Battery life and trade‑offs

BOOX says it’s good for multiday endurance even with the move to color and cellular. That makes sense: e‑ink only uses power during refreshes, and most reading is static. The cellular radio can be turned off or set to background sync, keeping that “charge it every few days” rhythm that makes these devices so liberating when compared with OLED phones.

Early units have very sensible software controls: buttons for display refresh toggles, performance modes for scrolling-rhythm apps, the fine-grained front-light adjustments that BOOX fans anticipate. And yes, microSD support is still a standout—space for a real pocket library at a time when plenty of phones have put expandable storage on the chopping block.

Specs and price: what to watch

We don’t yet know its final specs, but the main questions are obvious: the color of E Ink generation, how bright and uniform the front light is, what chip and RAM combination power Android smoothly and are we getting eSIM or physical SIM. Based on BOOX’s newest color devices the panels do, after all, seem to have a calibrated front light and refined refresh algorithms in the works.

Pricing will be closely watched.

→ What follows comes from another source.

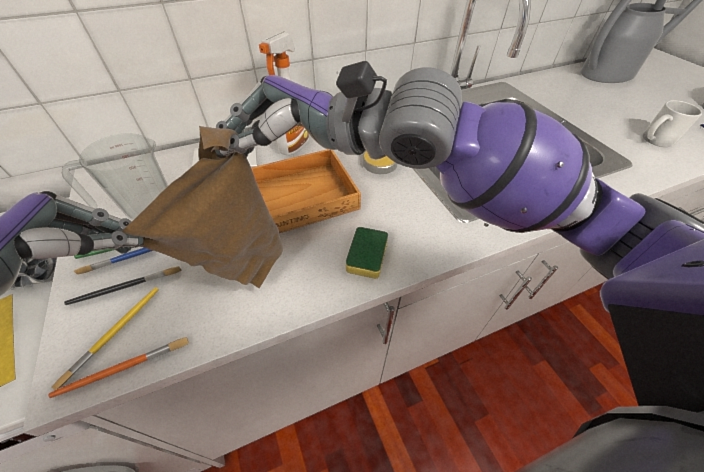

Previous Palma models have come in under $300; colorful options and 5G might push this one a bit higher. If BOOX can keep it in or around that price range, it presents a solid option to tiny tablets and stripped-down phones for those who prioritize reading.

Who is it for?

Readers who seek a no-frills device with the right amount of phone DNA should find a sweet spot in this product. It’s for commuters, students and readers who are multilingual and derive the most from it: color for educational materials; instant downloads on the go; and an app ecosystem that evolved to niche workflows. There’s always the option to buy a Wi‑Fi-only as to impose limits, all the more but even more humanity has just been thrown into the mix and the rest of you can now also enjoy a little bit of flexibility without losing the peacefulness of e‑ink.

If execution is anything like the promise, the Palma Color will be a few steps away from replacing your smartphone — it could be the first e-reader that makes you feel like you need to leave your smartphone in your pocket a lot more often.

Bill Thompson
ByBill Thompson
Bill Thompson is a veteran technology columnist and digital culture analyst with decades of experience reporting on the intersection of media, society, and the internet. His commentary has been featured across major publications and global broadcasters. Known for exploring the social impact of digital transformation, Bill writes with a focus on ethics, innovation, and the future of information.